November 14, 2012 12:45pm - 2:00pm

Room 280A

The Levin Center for Public Service and Public Interest Law and the Center on the Legal Profession invite you to a panel discussion with the three Fall 2012 Social Entrepreneurs in Residence at Stanford (SEERS), fellows who are visiting Stanford as part of the Program on Social Entrepreneurship at the Center on Democracy, Development, and the Rule of Law (CDDRL).
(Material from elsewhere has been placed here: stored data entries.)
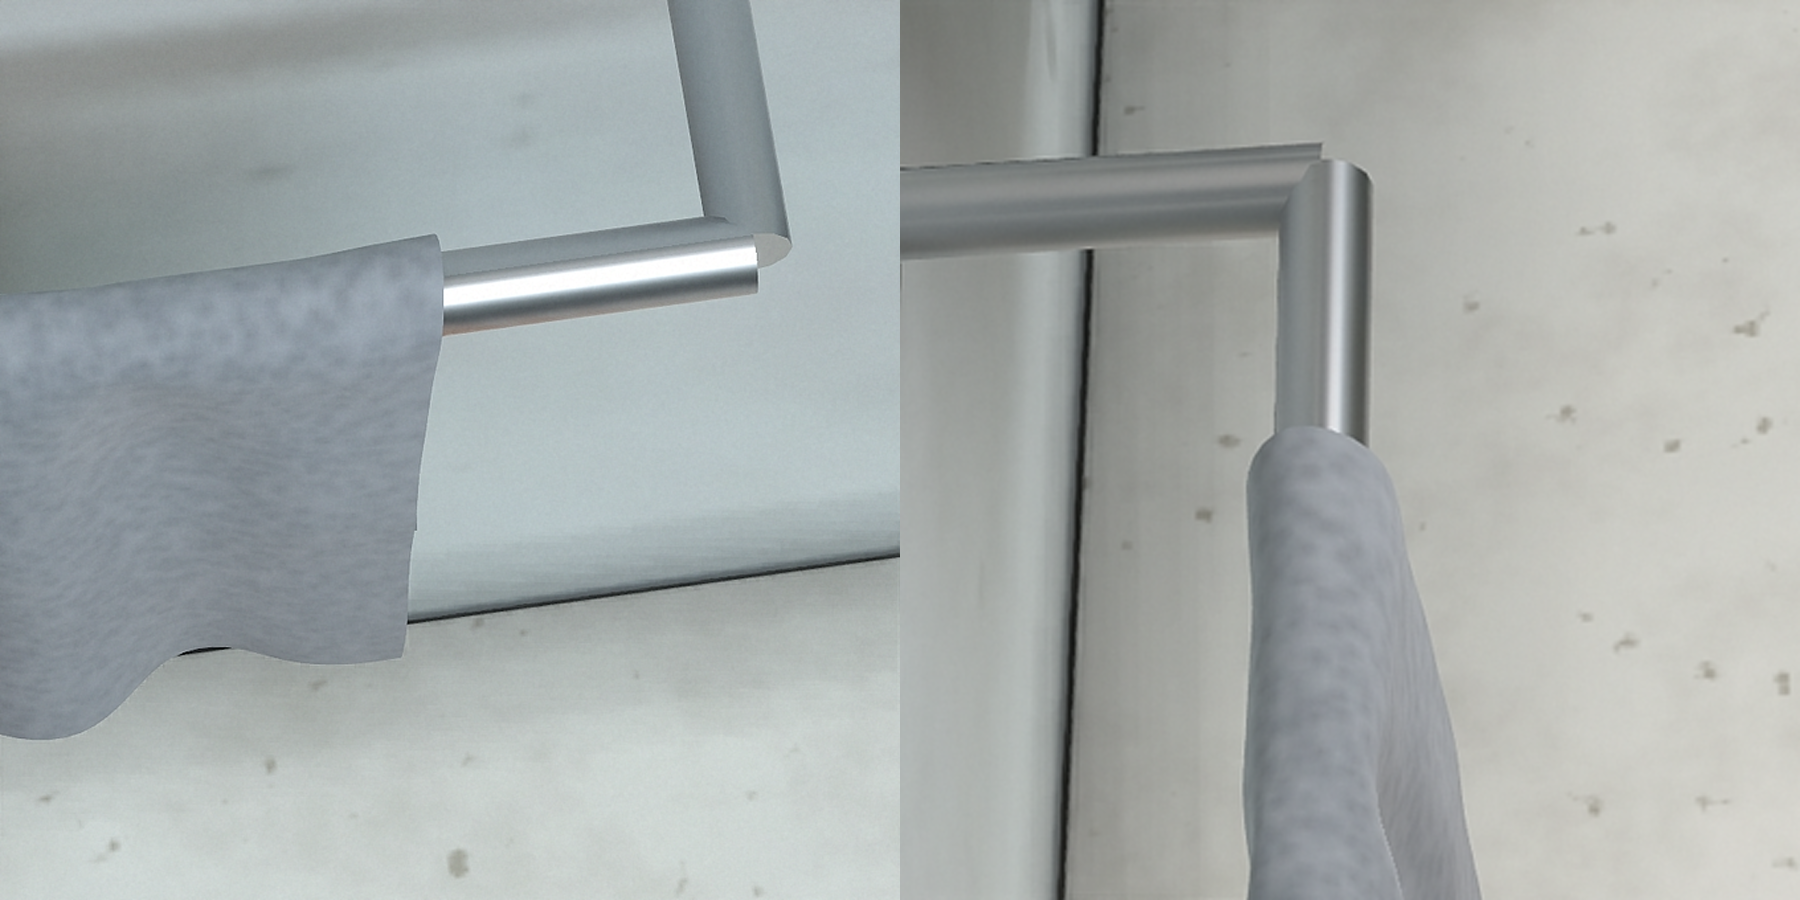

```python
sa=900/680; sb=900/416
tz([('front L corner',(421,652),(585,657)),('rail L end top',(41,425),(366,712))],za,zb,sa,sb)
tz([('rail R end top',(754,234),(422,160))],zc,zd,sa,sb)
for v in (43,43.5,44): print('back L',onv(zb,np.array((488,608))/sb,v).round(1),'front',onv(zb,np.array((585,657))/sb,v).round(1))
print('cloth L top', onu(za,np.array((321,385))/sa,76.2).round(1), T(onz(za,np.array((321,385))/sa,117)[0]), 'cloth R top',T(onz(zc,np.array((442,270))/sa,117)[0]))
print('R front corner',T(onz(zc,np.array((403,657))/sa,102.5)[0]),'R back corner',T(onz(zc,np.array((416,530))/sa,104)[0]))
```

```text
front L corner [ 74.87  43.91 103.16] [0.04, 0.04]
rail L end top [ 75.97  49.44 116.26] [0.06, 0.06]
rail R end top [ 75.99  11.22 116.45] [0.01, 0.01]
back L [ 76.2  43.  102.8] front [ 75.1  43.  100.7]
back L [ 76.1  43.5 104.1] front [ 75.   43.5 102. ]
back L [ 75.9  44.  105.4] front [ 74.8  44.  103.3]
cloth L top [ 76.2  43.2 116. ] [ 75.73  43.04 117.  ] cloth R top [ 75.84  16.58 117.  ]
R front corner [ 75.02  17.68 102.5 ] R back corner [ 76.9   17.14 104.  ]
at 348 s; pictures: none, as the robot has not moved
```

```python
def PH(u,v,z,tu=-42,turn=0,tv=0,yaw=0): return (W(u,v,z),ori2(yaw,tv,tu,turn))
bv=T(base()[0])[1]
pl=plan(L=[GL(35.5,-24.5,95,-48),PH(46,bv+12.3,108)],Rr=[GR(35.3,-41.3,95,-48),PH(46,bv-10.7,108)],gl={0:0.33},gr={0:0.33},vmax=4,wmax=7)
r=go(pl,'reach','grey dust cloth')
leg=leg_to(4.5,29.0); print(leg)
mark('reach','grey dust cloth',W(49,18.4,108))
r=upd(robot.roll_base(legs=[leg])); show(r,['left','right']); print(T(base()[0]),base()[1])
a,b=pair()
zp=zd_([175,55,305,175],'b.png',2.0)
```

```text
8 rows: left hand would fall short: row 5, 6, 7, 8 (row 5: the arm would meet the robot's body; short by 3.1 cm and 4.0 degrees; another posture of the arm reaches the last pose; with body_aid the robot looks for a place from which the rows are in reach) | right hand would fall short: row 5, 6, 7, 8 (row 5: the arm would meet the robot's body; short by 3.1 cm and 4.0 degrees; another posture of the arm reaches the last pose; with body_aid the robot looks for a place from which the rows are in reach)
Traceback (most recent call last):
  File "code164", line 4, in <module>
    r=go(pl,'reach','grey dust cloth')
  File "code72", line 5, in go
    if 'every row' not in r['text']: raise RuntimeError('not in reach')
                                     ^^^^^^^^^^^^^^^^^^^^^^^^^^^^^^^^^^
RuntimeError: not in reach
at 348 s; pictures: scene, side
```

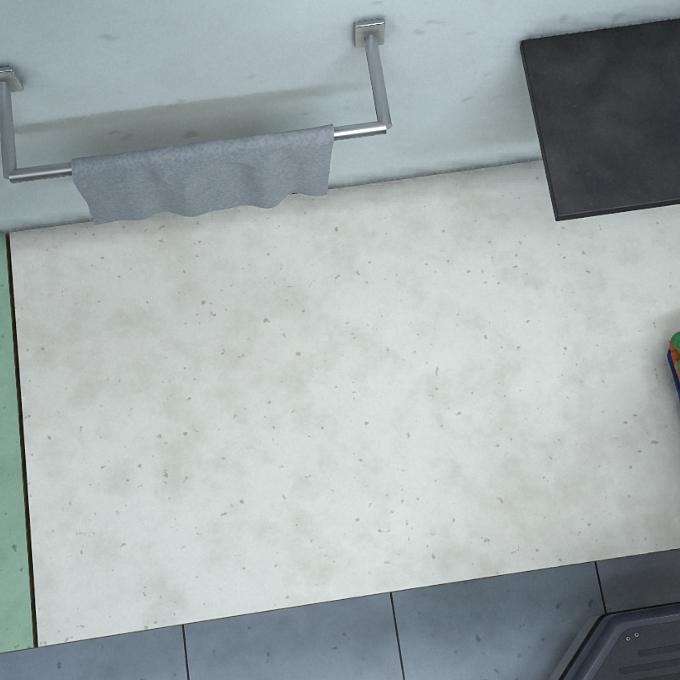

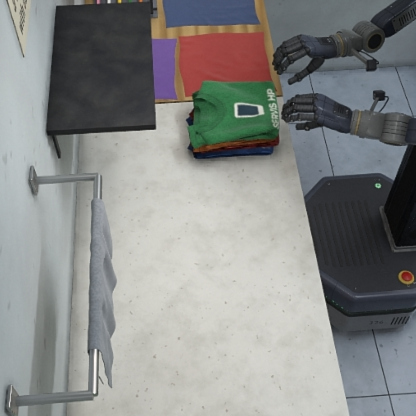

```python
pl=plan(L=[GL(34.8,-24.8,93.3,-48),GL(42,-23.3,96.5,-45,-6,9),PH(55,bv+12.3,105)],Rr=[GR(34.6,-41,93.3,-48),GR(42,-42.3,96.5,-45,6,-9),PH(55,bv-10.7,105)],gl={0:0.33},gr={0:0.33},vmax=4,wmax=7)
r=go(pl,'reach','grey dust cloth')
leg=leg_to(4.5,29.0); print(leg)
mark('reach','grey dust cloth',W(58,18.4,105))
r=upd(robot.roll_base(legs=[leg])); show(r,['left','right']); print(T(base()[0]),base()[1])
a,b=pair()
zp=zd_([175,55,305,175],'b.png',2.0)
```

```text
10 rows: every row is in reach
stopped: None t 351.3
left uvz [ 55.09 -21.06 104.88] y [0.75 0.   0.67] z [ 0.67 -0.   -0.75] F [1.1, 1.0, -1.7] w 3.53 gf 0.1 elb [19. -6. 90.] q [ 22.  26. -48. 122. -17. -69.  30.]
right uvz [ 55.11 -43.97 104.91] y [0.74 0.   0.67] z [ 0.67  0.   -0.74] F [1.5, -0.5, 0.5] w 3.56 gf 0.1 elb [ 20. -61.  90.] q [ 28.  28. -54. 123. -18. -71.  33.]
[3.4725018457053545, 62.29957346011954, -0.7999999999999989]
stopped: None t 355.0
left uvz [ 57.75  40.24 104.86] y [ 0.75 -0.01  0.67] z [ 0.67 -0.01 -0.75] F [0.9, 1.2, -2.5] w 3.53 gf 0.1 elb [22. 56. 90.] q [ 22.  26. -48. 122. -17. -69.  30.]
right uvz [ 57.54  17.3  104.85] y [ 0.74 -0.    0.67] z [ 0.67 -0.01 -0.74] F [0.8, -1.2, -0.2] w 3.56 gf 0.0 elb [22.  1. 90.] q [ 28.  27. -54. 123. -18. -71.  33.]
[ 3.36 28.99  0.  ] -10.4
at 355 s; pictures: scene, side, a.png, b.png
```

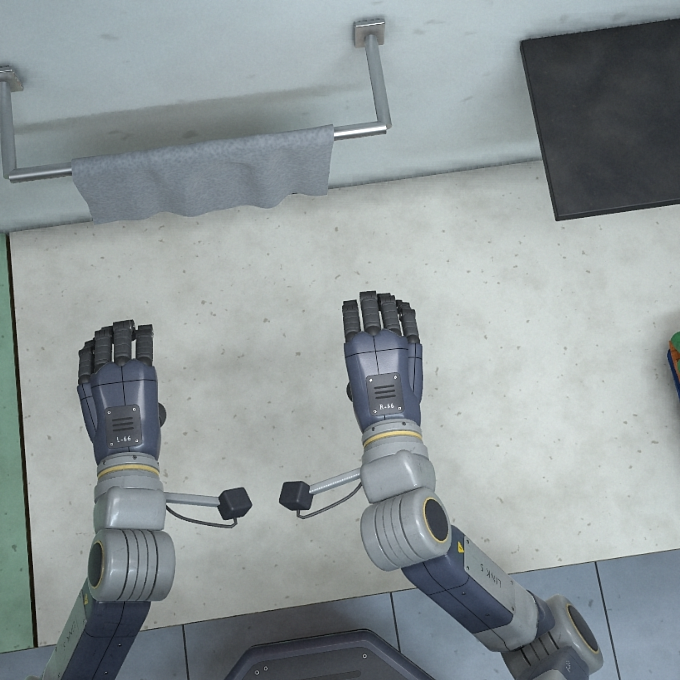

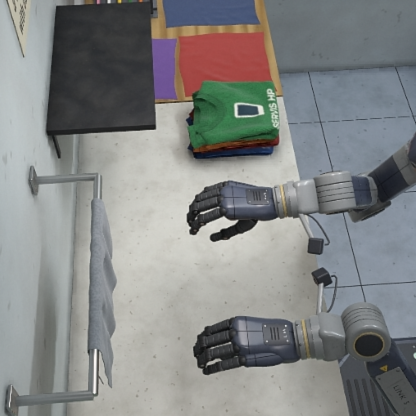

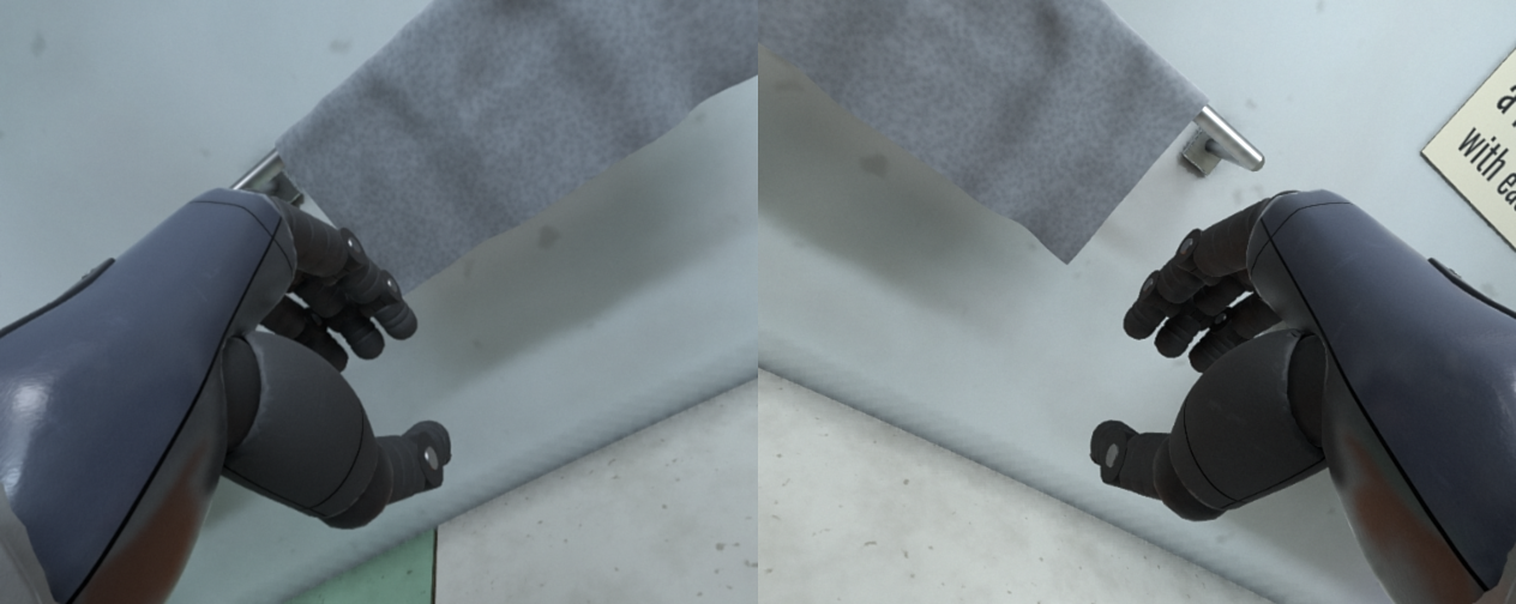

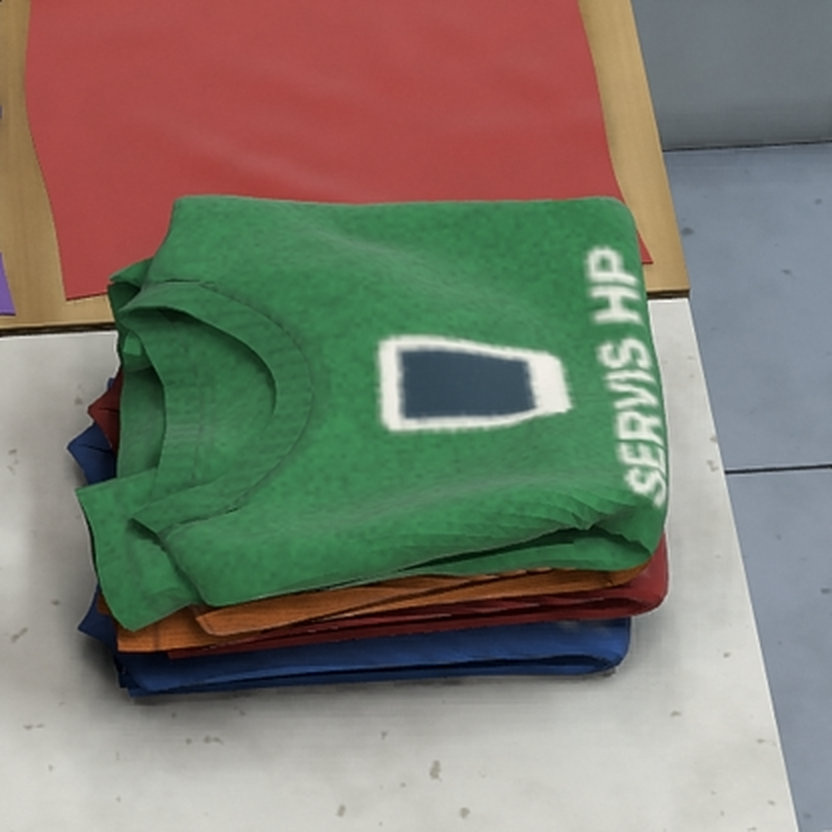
Mazibuko Jara, chair of South Africa's National Coalition for Lesbian and Gay Equality (NGCLE), as well as the founder and first chairperson of the Treatment Action Campaign (TAC), which combines social mobilization and targeted litigation to protect the rights those living with HIV; Emily Arnold-Fernandez, founder of Asylum Access, an international organization dedicated to securing refugees' rights by integrating individualized legal assistance, community legal empowerment, policy advocacy, and strategic litigation; and Zainah Anwar, one of the founding members of Sisters in Islam (SIS), an NGO that works on women's rights in Islam based in Malaysia, will discuss their career paths and their experiences in using legal frameworks to effect social change.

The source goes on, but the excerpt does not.